Alois Schöpf
Das Fass ist voll!
Wie lange wollen unsere Kultur-Dilettanten
das Theater- und Konzertpublikum
noch verarschen?
Notizen
Das Dramma giocoso um die politische Verantwortung für die Geschicke des Tiroler Landestheaters fängt schon damit an, dass die wichtigsten männlichen Hauptrollen zwei durchaus honorige, schätzenswerte und sonst möglicherweise durchaus verdienstvolle Herren spielen (Anton Mattle – Bass/Johannes Anzengruber – Tenor), die von Hochkultur, Kulturmanagement und dem Theater- und Konzertbetrieb nicht die geringste Ahnung haben, jedoch der Meinung sind, sie hätten genug davon, weshalb sich ihre teilweise durchaus kompetenten Fachbeamten (da ich nicht progressiv bin, gendere ich nicht) den Kopf blutig stoßen, wenn sie ihnen Nachhilfestunden erteilen wollen.

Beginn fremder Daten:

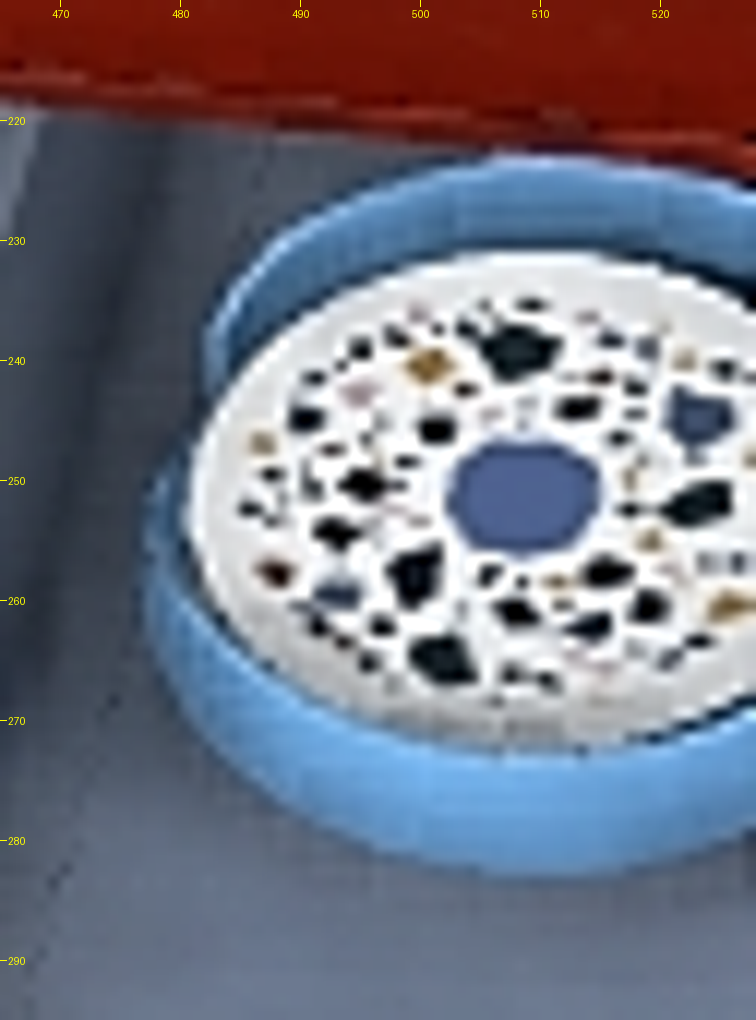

Weil diese beiden obersten Herren nun keine Ahnung haben, wissen sie auch nicht, was zu tun ist, weshalb sie die Nachdenkpause über ein Problem verordneten, über das nicht mehr nachgedacht werden, sondern bei dem nur noch gehandelt werden muss. Stattdessen wurde in Folge zwischen den angeblichen Streitparteien, die keine sind, weil der eine recht hat und die andere eine Fehlbesetzung ist, eine Mediation eingeschaltet, was nichts anderes als ein weiterer Ausdruck dafür ist, dass man nicht weiß, was zu tun ist und daher Zeit schinden möchte, was wiederum, wie jedermann weiß, der von Kulturmanagement ein wenig Ahnung hat, fatal sein kann. Was nämlich in zehn Jahren aufgebaut wird, kann in einem Jahr in Grund und Boden ruiniert werden.

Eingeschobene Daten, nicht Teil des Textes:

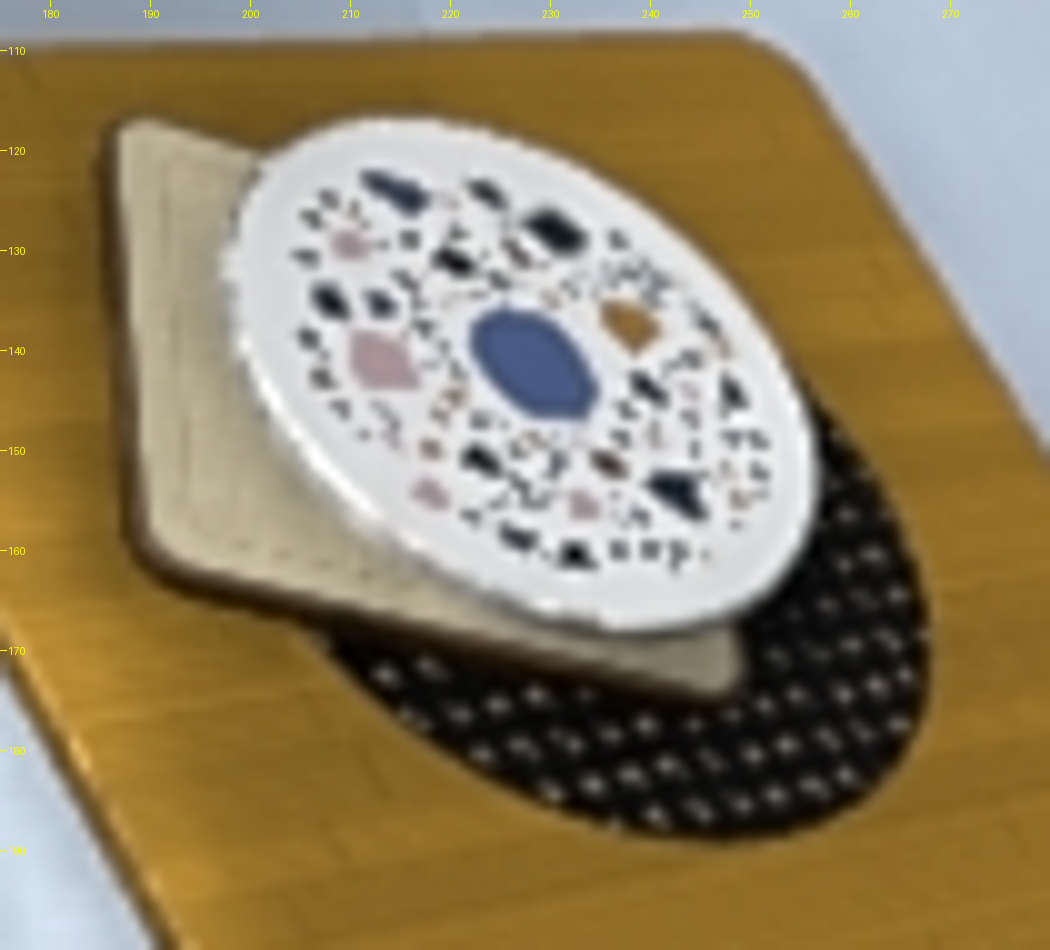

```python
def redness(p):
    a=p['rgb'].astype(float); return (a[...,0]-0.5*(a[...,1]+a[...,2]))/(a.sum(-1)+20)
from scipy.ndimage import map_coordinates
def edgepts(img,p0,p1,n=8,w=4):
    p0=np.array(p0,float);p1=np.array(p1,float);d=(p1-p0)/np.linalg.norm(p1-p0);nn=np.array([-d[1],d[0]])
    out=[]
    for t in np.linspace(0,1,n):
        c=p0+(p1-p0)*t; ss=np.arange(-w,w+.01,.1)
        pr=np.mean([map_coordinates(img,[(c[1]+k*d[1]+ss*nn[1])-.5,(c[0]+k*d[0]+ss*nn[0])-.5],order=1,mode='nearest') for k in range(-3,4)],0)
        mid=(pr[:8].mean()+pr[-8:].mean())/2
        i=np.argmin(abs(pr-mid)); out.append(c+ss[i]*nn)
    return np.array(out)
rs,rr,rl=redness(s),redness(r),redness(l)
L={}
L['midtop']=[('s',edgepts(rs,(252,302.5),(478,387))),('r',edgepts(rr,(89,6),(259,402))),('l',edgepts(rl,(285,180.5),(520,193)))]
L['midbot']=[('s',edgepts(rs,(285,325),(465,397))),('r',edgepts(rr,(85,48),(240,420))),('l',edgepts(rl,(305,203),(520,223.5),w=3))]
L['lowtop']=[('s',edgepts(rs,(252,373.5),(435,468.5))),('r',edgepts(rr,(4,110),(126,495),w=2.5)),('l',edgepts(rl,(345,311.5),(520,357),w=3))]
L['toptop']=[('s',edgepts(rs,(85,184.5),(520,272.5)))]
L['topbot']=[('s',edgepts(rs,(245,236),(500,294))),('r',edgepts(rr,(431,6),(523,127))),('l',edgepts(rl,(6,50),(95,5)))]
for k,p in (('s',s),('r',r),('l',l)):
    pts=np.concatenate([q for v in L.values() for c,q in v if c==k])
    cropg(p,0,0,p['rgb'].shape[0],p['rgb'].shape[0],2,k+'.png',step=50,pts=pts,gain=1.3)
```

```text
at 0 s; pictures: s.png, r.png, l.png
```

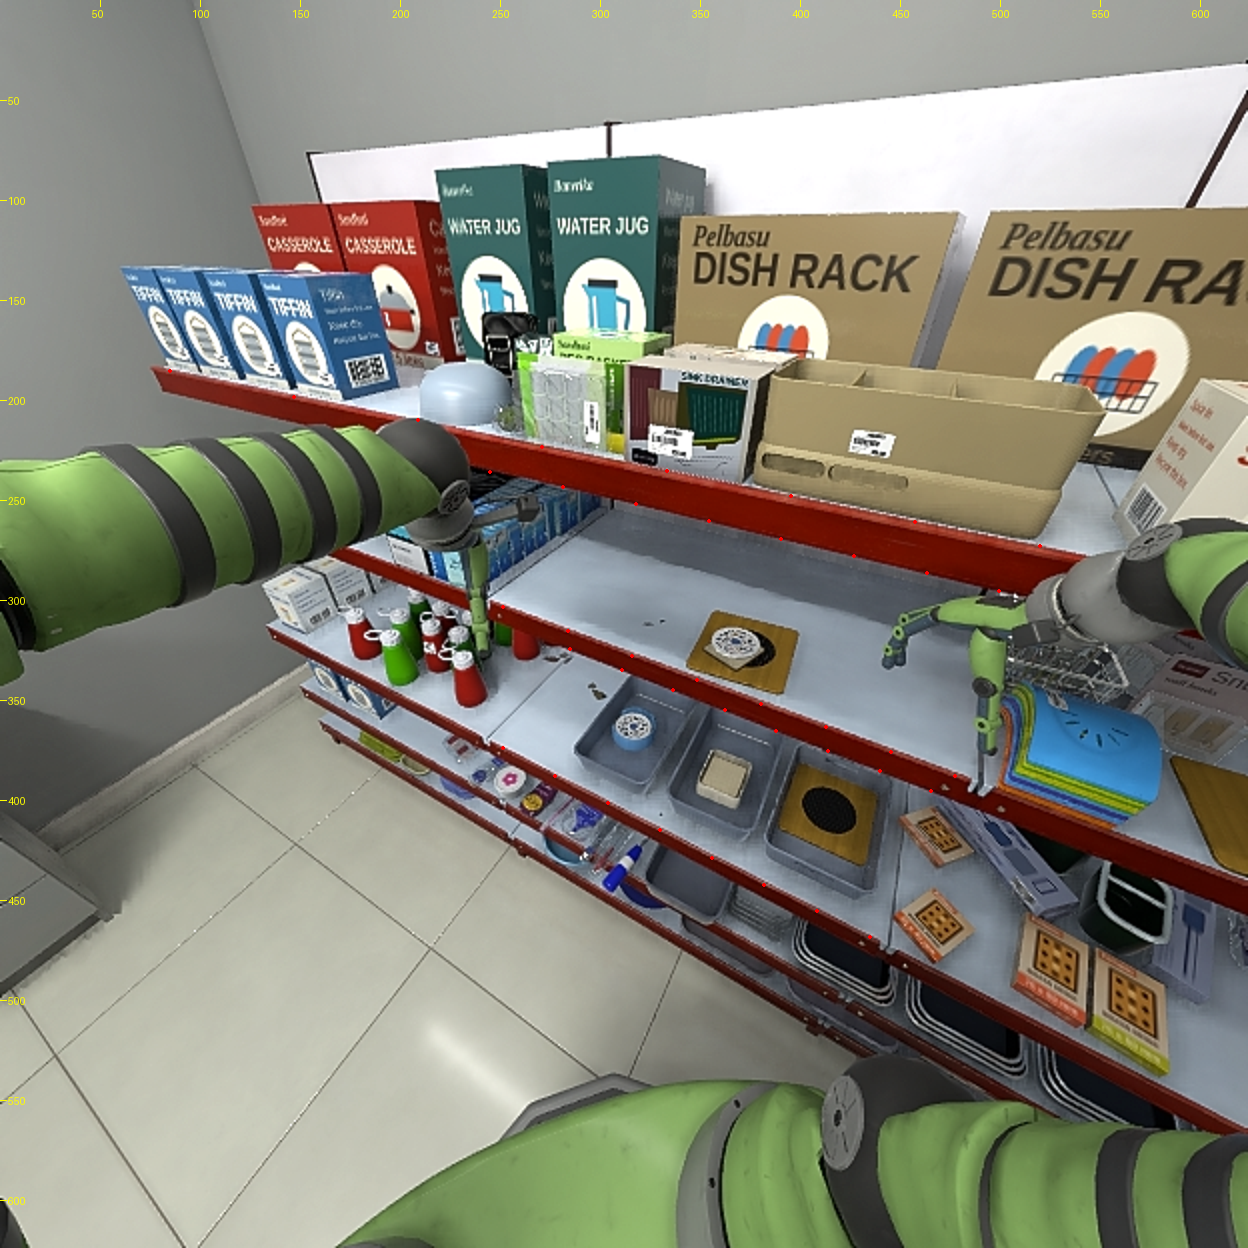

Während sich diese obersten Herren also, um nicht ihre Inkompetenz allzu sichtbar demonstrieren zu müssen, fürs Nichtstun entschieden haben, versuchte die Ursache all der Scherereien, Intendantin Girkinger, uns die neue Chefdirigentin für das Orchester, die allerdings leider ein Mann ist, als Sensation zu verkaufen. Der angeblich nach komplizierten Verhandlungen gefundene und in Berlin nach kürzester Zeit nicht weiter verlängerte und in Kassel gegen den Willen des Orchesters eingesetzte Herr Rubikis, der die künstlerische Leitung und Weiterentwicklung des TSOI in die Hand nehmen sollte, ist zugleich nämlich auch Generalmusikdirektor, was die Kasseler nach übereinstimmenden Zeitungsmeldungen, etwa auch in der FAZ, als einen Fulltimejob betrachten und was den hessischen Kulturminister Timon Gremmels zur Klarstellung veranlasste, dass Rubikis in Innsbruck nur ein paar Konzerte dirigieren werde, was mit seiner Urlaubszeit ja durchaus vereinbar sei.
Die knieweichen Tiroler Kollegen von der Kultur bezeichneten diesen überraschend bekannt gewordenen Doppeljob, wovon einer aus einem Urlaub im Herz der Alpen besteht, als durchaus branchenüblich, womit sie sich endgültig auf die Verarscherseite geschlagen und somit gegen das Publikum, gegen die Nutzer ihrer Medien, vor allem jedoch gegen ein in der Substanz exzellentes Orchester gestellt haben, das nicht nur einen international renommierten tatsächlichen Chefdirigenten, sondern auch ein gewisses Alleinstellungsmerkmal am Musikmarkt der Klassik verdient hätte.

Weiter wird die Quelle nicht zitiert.